リュウとケンは子供っぽいと思っていたので、ピンクの胴着のキャラが渋くて格好良く見えたんです。それで向こうは、黒い胴着の豪鬼を使ってきて、何故かボコボコにされて。
小1の時だったら拗ねて辞めていたかもしれないんですけど、その頃のぼくは格ゲーにどっぷりだったので、これは悔しいなと思って。その帰りに「ストZERO」を買って、家で一生懸命練習したあたりからストリートファイターになっていきました。
ーーダンと豪鬼ではキャラ差があるわけじゃないですか。それは克服できたんですか?
MOV:「ストZERO」のダンは今ほどギャグキャラっていうわけじゃなかったし、火力が高いっていう強みもあったので。
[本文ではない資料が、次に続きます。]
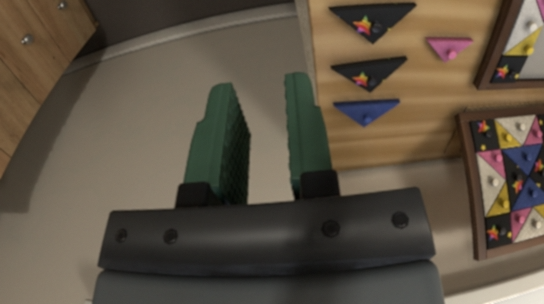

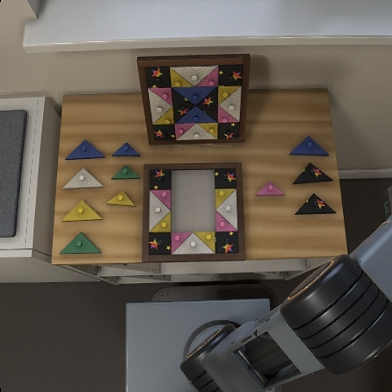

まあ小学生同士の実力差だったら。
ーー 普通に楽しめるぐらいには。
MOV:いや、もうボコった。当時ぼく1人で辿り着いた戦法は、当て投げをしまくるっていう(笑)。
ーー それから中高生ぐらいなるともう本格的に ?
MOV:環境が変わったのが大きいですよね。中学で東京の学校に行くようになるんですけど、同級生に格ゲーをやる人間が多くて。
金沢文庫っていう横浜のど田舎から片道1時間半近くかけて通うんですけど、最寄駅にも格ゲーをやる友達が結構いて、ときどもその中にいたんですけど。
小6の夏に塾の夏期講習があって、1人でお弁当を食べていたら、後ろで「ストZERO2」の話をしていて。
「俺強いんだぜ」みたいな話をしてるのが鼻持ちならなくて、「俺の方が強いし」って話に割り込んで、「はっ?俺の方が強いし」みたいな言い合いになった奴が同じ中学に合格して入っていて。
最寄り駅も一緒だったのでつるむようになったキーパー君っていうのがいるんですけど。家で一緒にやったり、キーパー家でやったり、最寄り駅の駄菓子屋ゲーセンでやったり。あとは学校に入って1ヵ月ぐらいで、近くのゲーセンに通うようになったり。
ー一行動範囲が広がっていって。
MOV:学校の近くのゲーセンに行ったら、格ゲーが強いと噂になっていた5組の谷ロもすでにいたし。
自分の学年は格ゲーをやるやつが本当に多かったので、上級生は相手じゃなくて、大会とかあるらしいからそっちに行ってみようぜってなっていって。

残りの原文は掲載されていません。